Emma and Sean. She is wearing a striped red top and Sean a pale blue T. Both are white, with brown hair, Emma's is long.
Photograph: Andy Hall/The Guardian/The Guyliner
Impeccable Table Manners

Emma and Sean

I went to a pop festival yesterday. As occasionally documented on this site and elsewhere in my writing, I haven’t drunk alcohol for a number of years, and, boy, does organised fun really hit different when you’re sober. I am just as exhausted as I would’ve been anyway – I am almost 46 and a half – but being one of the few sober people in a field full of those who aren’t is a test of endurance in itself. It was nice to see people having a ball – the young men in front of me during Steps doing ket off a key by torchlight were lovely and very polite and apologised for standing on my toes – but being jostled and shouting and whooping and… kind of everything seems much less adorable when you haven’t been drinking. Indeed, it’s part of it, isn’t it, the tacit agreement you’re all in this together so any squished toes and elbows to the face and induced tinnitus by someone screaming ‘Deeper Shade of Blue’ into your ears is kind of fine because for just one night the boundaries are blurred and nobody needs to be a stranger. Plus, as I remarked to my friend, I have forgotten how to dance. Booze and or/chemicals unlocked movements and gyrations my hips and limbs could only dream about now. Anyway, it was great fun and I was on the same peeing cycle as Jade from Little Mix, queuing up for the loos behind her no fewer than three times. I would also like to extend my middle finger to every weather app that said the weather would be nice, meaning I left the house in shorts cut up to my clavicle and a light T shirt and NOTHING else. It was freezing. And it rained. By 8pm, I was slugging back Sprite draped in my friend’s paper thin scarf looking like I was having some kind of breakdown. I had to run into crowds just to keep warm so at least I’m grateful for the personal space rules being relaxed for one night only.

Anyway, as a result, I feel like I’m just back from quantum leaping into Guy Fawkes’ body while he was on the rack, so today’s review is what I call an Impeccable Lite. I pick just THREE questions not remotely at random, for further discussion, and then we all go home for a nice bath with that Badedas your gran got you for Christmas.

Today we have Emma, a 25-year-old writer, seen here wrapped in a tablecloth from her local trattoria and Sean, 29, a strategy and consulting manager who appears to be wearing a Tommy Hilfiger T-shirt. In 2022. I… where would you even…? Never mind. Remarkable. e and try not to clench your jaw too hard lest it shatters, then return here for a very small selection of what they said, annotated.

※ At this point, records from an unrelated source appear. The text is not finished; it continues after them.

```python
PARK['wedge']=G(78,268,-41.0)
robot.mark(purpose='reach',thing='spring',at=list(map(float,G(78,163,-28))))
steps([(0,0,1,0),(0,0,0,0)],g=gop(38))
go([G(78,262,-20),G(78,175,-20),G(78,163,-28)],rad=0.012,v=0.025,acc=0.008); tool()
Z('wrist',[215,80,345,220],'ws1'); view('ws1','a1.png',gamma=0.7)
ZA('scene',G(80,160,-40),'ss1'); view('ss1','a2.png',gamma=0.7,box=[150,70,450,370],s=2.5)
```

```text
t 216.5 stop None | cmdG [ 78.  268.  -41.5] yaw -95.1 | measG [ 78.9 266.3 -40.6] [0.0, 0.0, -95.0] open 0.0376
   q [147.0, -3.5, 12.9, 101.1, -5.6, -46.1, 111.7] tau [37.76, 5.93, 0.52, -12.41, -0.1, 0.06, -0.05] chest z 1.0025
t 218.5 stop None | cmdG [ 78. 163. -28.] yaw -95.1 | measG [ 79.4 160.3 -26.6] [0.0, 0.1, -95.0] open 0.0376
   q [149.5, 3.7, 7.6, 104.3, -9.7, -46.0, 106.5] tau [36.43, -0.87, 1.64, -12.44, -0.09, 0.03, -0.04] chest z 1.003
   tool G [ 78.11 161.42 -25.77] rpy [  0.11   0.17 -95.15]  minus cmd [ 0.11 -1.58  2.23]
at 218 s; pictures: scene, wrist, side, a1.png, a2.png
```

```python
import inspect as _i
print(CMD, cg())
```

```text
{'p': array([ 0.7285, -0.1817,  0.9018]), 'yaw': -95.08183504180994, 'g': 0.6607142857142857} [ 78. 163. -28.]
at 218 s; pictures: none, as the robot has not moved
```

Emma on Sean | Sean on Emma

What were you hoping for?
My first five-star review in the Guardian.
Great food and flirty conversation.

I feel duty-bound to pour salt on the back of this particular slug and say that the Guardian Blind Date marks out of ten – there are no ‘stars’ and certainly not five of them. I imagine getting a five-star review out of the Guardian is famously difficult anyway – they don’t generally have the air of a workforce that’s in a good mood do they, bless them? Not that I’ve ever tried to get one, of course; my books have plots. Anyway, it’s ONE star from me for Emma’s lack of knowledge about the medium her date will be appearing in, but I’m sure five bright shiny ones will come her way one day. (In my view, the ‘3 stars out of 5’ reviews are the ones you have to watch – I wrote about why the are the shark-infested waters of the review world, if you’re interested).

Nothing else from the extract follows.